Ownership Limitation. Notwithstanding anything to the contrary contained in this Note or the other Transaction Documents,
Borrower shall not effect any conversion of this Note to the extent that after giving effect to such conversion would cause Lender (together
with its affiliates) to beneficially own a number of shares exceeding 4.99% of the number of Ordinary Shares outstanding on such date
(including for such purpose the Ordinary Shares issuable upon such issuance) (the “Maximum Percentage”). For purposes
of this section, beneficial ownership of Ordinary Shares will be determined pursuant to Section 13(d) of the 1934 Act. Notwithstanding
the forgoing, the term “4.99%” above shall be replaced with “9.99%” at such time as the Market Capitalization
is less than $10,000,000.00. Notwithstanding any other provision contained herein, if the term “4.99%” is replaced with “9.99%”
pursuant to the preceding sentence, such increase to “9.99%” shall remain at 9.99% until increased, decreased or waived by
Lender as set forth below. By written notice to Borrower, Lender may increase, decrease or waive the Maximum Percentage as to itself but
any such waiver will not be effective until the 61st day after delivery thereof. The foregoing 61-day notice requirement is enforceable,
unconditional and non-waivable and shall apply to all affiliates and assigns of Lender.

 

13.              
Issuance Cap.
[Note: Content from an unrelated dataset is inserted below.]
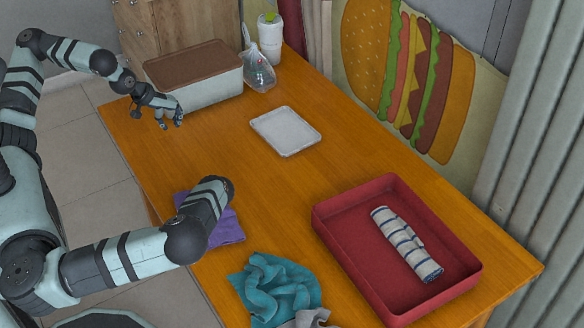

Notwithstanding anything to the contrary contained in this Note or the other Transaction Documents, Borrower
and Lender agree that the total cumulative number of Ordinary Shares issued to Lender hereunder together with all other Transaction Documents
may not exceed the requirements of Nasdaq Listing Rule 5635(d) (“Nasdaq 19.99% Cap”), except that such limitation will
not apply following Approval (defined below). If the number of Ordinary Shares issued to Investor reaches the Nasdaq 19.99% Cap, so as
not to violate the 20% limit established in Listing Rule 5635(d), Borrower will use reasonable commercial efforts to: (a) obtain stockholder
approval of the Note and the issuance of additional Conversion Shares, if necessary, in accordance with the requirements of Nasdaq Listing
Rule 5635(d), or (b) obtain Nasdaq approval of the Note and the issuance of additional Conversion Shares (the “Approval”).
In the event Borrower is unable to deliver any additional Conversion Shares to Lender as a result of the Nasdaq 19.99% Cap, then until
such time as Borrower is able to obtain the Approval, all Redemption Amounts must be paid in cash.

 

14.              
Opinion of Counsel. In the event that an opinion of counsel is needed for any matter related to this Note, Lender has the
right to have any such opinion provided by its counsel.

 

15.              
Governing Law; Venue. This Note shall be construed and enforced in accordance with, and all questions concerning the construction,
validity, interpretation and performance of this Note shall be governed by, the internal laws of the State of Utah, without giving effect
to any choice of law or conflict of law provision or rule (whether of the State of Utah or any other jurisdiction) that would cause the
application of the laws of any jurisdiction other than the State of Utah. The provisions set forth in the Purchase Agreement to determine
the proper venue for any disputes are incorporated herein by this reference.

 

16.              
Arbitration of Disputes. By its issuance or acceptance of this Note, each party agrees to be bound by the Arbitration Provisions
(as defined in the Purchase Agreement) set forth as an exhibit to the Purchase Agreement.

 

17.              
Cancellation. After repayment or conversion of the entire Outstanding Balance, this Note shall be deemed paid in full, shall
automatically be deemed canceled, and shall not be reissued.

 

18.              
Amendments. The prior written consent of both parties hereto shall be required for any change or amendment to this Note.

 

19.              
Assignments. Borrower may not assign this Note without the prior written consent of Lender. This Note and any Ordinary Shares
issued upon conversion of this Note may be offered, sold, assigned or transferred by Lender without the consent of Borrower.

 

20.              
Notices. Whenever notice is required to be given under this Note, unless otherwise provided herein, such notice shall be
given in accordance with the subsection of the Purchase Agreement titled “Notices.”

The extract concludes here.